Sanatçılara destek vermenin, onların desteğini almaya yetmeyeceğini anlayan siyasi iktidar, klasik yöntemlere başvurmaktan başka çare göremiyor günümüzde. “Görkemli Hatıralar” programında söylenen -Kültür Bakanlığı’nca bandrol verilmiş- bir türkü nedeniyle Halk TV’ye ceza veriyor. Elbette, tek cezalandırılan kanal Halk TV değil, çeşitli gerekçelerle KRT, Tele 1, Fox TV gibi kanallara da cezalar yağdırılıyor. Rejimin eli silahlı militanları ‘Konuşmayacaksın… yazmayacaksın” tehditleri ile yetinmeyip, eyleme geçiyor. Sopanın bir türü de, ekonomik sansür. Geçen hafta, tüm kamu kuruluşlarına gönderilen bir genelge ile kültür-sanat etkinliklerinin düzenlenmesi neredeyse imkansız hale getirildi. Afiş, broşür, katalog basmak yasak… Konuklara uçak bileti göndermek de yasak… Nasıl bir sanat etkinliği düzenlenebilir ki bu koşullarda?

Sanat ve iletişim özgürlüğünün güvence altında olmadığı bu ortamda CHP lideri Kemal Kılıçdaroğlu’nun CHP’li yerel yönetimlere çağrısı son derece önemli. İki Genel Başkan Yardımcısı, Gamze Akkuş İlgezdi ve Seyit Torun’un koordinatörlüğünde hazırlanan ve uygulanması denetlenecek olan talimat, sekiz madde içeriyor. Bu maddelerin bir bölümü, CHP’li yerel yönetimlerin bir kısmı -özellikle İzmir Büyükşehir Belediyesi- tarafından zaten uygulanmakta. Ama, bu uygulamaların CHP’li başkanlarca yönetilen tüm yerel yönetimlere yaygınlaştırılmasını bekleyebiliriz artık.

***

Sanata gelince “paramız yok” demeyi adet haline getirmiş bazı yerel yöneticiler için yol gösterici olmasını dilerim bu sekiz maddenin.

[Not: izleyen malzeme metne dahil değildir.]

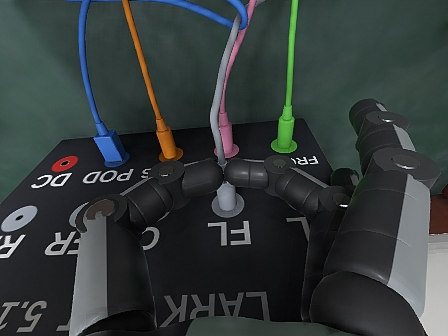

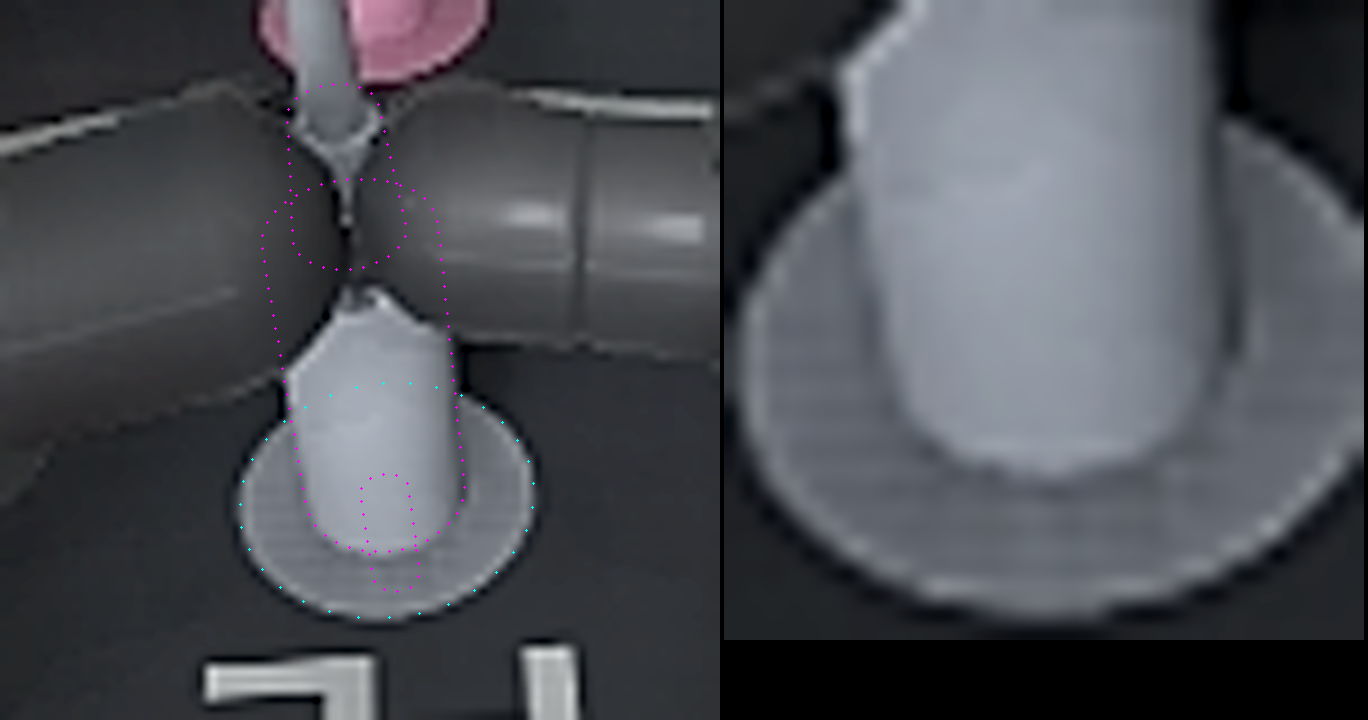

Sanat etkinliklerine mekan tahsis etmekten, tiyatro, konser, dans gösterisi, fuar, söyleşi gibi etkinliklerin yaygınlaştırılmasına uzanan bu önlemler paketinde sinema sanatının ’gibi’ sözcüğü içine sıkıştırılmasına anlam veremedim doğrusu. Bir de, niceliğin yeterli olmadığının, niteliğin, yani ‘özgün’lüğün öneminin vurgulanmasını isterdim. Kalıcı bir iz bırakmayan, dostlar alışverişte görsün tarzındaki etkinlikler ne sanatçının, ne de kentin derdine deva olacaktır.